COVID19 impact on the pension risk transfer market
This has had a compounding impact on the premium rates insurers charge for BPA policies.
The strong demand from trustees and sponsors of pension schemes to purchase BPAs during 2019 gave insurers a strong negotiating hand to choose which counterparties they would engage with. Consequently, insurers’ focus has gravitated towards larger transactions (where the prize was worth the risk of being unsuccessful). Whilst competition amongst insurers enabled larger schemes to maintain a comparatively strong negotiating position, insurers’ strong pipeline of business opportunities has caused their appetite to price aggressively to be muted.
For smaller schemes, with negotiating levers being much more limited, the only route to market was often to partner with a single provider. Under this approach, the insurer is set a price target that is required to meet for the transaction to proceed. Even where such an approach is followed, the expectations of managers and trustees of schemes looking to carry out very small transactions have had to be carefully managed: the smaller the transaction, the poorer the terms offered.
In January and February, it looked like 2020 would follow a similar narrative to 2019. Insurers continued to anticipate a strong pipeline of activity, albeit the average size of transactions was expected to fall slightly as they expected fewer £1bn+ in transactions to complete in 2020 compared to 2019.
The challenges following COVID-19
Everything changed in March as it became clear that COVID-19 had become a global pandemic and that, in addition to human suffering and deaths, there was going to be a severe downturn in the global economy.
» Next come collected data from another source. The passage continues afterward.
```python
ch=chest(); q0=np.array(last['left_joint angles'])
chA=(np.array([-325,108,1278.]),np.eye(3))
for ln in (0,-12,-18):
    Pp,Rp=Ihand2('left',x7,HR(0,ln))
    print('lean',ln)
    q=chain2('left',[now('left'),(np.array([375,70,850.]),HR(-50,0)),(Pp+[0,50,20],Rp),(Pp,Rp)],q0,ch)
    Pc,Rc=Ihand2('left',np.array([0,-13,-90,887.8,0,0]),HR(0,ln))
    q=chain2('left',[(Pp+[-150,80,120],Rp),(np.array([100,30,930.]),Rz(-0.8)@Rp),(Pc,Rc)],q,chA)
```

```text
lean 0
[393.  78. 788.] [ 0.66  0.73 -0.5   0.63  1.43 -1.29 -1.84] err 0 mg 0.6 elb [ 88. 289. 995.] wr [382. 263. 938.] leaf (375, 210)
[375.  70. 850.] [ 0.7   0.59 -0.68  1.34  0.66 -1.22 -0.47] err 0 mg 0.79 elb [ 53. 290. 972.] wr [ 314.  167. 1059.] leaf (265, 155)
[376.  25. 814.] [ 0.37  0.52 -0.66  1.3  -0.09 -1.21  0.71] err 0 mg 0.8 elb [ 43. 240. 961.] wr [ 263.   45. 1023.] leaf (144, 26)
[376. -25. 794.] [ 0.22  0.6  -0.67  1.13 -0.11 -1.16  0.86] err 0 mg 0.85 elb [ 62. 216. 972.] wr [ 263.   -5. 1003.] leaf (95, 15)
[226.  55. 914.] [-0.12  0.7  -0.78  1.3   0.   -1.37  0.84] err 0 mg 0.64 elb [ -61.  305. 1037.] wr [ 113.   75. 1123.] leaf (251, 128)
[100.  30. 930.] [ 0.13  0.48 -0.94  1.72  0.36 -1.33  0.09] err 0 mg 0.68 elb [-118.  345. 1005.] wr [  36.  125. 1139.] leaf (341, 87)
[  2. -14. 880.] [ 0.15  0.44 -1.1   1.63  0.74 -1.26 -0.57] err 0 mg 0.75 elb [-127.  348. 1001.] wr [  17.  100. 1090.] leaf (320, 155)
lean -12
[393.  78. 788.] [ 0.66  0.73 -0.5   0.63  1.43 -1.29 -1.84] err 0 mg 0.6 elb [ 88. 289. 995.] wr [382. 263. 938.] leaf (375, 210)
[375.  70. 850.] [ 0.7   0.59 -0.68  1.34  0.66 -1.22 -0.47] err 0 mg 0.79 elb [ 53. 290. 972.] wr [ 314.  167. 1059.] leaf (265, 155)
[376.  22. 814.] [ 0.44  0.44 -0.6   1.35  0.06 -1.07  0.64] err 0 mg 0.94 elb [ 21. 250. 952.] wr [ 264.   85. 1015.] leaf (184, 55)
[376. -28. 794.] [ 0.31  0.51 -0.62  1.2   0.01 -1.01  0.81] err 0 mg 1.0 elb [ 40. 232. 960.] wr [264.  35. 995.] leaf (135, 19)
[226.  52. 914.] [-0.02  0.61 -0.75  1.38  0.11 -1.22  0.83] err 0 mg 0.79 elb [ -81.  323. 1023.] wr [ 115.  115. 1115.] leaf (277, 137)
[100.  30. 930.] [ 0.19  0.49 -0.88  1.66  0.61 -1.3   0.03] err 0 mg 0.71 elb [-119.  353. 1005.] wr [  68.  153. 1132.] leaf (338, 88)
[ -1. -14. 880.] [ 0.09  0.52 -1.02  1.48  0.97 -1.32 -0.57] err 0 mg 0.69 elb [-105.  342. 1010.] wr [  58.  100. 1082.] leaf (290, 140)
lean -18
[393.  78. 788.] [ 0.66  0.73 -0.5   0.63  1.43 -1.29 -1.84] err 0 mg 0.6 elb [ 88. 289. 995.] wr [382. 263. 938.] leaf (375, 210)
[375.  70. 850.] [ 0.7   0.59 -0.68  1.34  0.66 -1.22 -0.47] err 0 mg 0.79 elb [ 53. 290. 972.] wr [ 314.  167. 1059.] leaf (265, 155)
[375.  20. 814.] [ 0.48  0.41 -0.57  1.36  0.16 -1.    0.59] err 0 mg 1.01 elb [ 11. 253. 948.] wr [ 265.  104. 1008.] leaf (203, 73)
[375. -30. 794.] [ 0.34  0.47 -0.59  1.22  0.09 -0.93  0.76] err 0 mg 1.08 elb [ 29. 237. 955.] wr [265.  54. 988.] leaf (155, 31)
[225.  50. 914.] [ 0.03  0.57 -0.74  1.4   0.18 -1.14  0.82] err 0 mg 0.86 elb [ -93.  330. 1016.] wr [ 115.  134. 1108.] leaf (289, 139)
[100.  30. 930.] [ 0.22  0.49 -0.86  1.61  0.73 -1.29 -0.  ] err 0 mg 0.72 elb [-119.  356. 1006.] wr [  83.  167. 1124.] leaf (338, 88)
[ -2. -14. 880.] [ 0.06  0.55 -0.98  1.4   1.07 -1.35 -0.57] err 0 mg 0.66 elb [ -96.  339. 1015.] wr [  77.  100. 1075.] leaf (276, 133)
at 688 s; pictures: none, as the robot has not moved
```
Companies across the globe are scaling back their operations and seeking, where possible, to preserve cash.
Consequently, discretionary expenditure is being deferred or cancelled. This extends to pension de-risking projects, with insurers now anticipating a curtailment to their 2020 pipeline as companies (a) are less inclined to pay cash top-ups to cover funding shortfalls against the cost of buying out a pension scheme’s liabilities, (b) consider the negative accounting impact of a BPA transaction on the company’s balance sheet as unattractive, and (c) are withholding budgetary approval in respect of the costs of transacting a BPA.